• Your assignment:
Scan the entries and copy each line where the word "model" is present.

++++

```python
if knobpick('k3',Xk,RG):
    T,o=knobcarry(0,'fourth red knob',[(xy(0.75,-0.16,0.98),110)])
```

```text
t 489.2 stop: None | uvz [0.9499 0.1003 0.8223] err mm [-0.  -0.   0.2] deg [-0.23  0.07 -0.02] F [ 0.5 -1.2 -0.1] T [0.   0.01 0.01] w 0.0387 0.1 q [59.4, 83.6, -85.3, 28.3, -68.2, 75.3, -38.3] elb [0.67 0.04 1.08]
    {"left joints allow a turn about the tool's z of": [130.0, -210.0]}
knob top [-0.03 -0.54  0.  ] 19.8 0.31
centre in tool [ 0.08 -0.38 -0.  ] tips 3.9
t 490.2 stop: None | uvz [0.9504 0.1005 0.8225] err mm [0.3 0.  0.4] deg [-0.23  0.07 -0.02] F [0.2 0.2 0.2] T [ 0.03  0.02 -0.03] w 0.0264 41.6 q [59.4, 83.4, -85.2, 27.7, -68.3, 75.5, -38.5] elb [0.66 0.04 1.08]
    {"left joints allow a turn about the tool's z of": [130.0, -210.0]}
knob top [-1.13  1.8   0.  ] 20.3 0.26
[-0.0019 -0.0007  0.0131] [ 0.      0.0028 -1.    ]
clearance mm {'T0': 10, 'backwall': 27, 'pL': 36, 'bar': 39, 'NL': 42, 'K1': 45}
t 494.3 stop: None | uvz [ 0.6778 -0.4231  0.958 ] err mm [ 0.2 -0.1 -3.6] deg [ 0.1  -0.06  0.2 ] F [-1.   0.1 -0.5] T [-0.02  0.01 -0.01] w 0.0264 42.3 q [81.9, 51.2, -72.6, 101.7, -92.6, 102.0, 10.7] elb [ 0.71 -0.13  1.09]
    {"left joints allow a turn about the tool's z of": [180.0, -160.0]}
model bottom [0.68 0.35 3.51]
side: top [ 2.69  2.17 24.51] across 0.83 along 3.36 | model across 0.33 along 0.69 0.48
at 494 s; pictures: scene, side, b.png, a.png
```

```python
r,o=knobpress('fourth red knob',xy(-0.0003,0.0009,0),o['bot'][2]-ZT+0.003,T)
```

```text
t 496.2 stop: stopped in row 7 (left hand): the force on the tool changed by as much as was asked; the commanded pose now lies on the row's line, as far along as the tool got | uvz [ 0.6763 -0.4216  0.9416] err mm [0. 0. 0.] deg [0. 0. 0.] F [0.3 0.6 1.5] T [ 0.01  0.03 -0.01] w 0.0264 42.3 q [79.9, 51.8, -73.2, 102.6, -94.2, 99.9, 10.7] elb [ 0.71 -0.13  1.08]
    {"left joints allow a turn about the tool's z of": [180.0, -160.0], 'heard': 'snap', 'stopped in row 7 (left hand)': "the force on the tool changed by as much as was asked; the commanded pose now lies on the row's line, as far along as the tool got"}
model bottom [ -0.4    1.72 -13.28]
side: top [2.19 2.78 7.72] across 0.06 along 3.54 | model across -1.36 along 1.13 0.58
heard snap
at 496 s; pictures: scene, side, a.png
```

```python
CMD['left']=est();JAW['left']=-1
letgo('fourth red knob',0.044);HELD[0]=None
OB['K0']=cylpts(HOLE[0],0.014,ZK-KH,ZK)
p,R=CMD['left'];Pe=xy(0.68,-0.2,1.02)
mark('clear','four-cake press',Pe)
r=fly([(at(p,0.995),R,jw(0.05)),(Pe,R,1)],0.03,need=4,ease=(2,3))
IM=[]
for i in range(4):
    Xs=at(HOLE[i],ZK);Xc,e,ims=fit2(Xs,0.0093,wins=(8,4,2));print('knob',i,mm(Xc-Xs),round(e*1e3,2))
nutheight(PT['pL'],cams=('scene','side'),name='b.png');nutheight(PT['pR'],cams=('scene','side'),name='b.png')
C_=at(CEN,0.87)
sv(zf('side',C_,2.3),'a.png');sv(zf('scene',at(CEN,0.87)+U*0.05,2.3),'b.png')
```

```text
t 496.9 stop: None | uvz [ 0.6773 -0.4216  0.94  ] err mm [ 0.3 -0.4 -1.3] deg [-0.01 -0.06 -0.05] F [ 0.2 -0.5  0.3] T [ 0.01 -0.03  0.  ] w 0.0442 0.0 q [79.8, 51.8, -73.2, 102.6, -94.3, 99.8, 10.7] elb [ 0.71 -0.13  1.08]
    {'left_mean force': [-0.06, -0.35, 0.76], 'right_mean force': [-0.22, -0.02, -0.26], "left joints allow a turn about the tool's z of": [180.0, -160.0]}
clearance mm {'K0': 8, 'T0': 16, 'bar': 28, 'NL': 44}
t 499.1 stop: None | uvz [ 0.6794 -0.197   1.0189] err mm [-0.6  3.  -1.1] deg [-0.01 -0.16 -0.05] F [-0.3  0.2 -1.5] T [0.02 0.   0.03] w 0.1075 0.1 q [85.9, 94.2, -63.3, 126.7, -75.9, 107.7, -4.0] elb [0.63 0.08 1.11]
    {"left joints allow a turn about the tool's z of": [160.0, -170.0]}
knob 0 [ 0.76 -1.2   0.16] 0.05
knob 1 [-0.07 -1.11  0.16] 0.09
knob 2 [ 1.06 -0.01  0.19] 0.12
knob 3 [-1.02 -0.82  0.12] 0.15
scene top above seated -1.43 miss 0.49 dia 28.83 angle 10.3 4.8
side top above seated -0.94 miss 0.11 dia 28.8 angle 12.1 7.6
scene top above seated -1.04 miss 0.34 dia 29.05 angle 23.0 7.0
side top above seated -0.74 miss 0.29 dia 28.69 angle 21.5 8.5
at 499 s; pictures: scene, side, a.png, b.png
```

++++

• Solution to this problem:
model bottom [0.68 0.35 3.51]
side: top [ 2.69  2.17 24.51] across 0.83 along 3.36 | model across 0.33 along 0.69 0.48
model bottom [ -0.4    1.72 -13.28]
side: top [2.19 2.78 7.72] across 0.06 along 3.54 | model across -1.36 along 1.13 0.58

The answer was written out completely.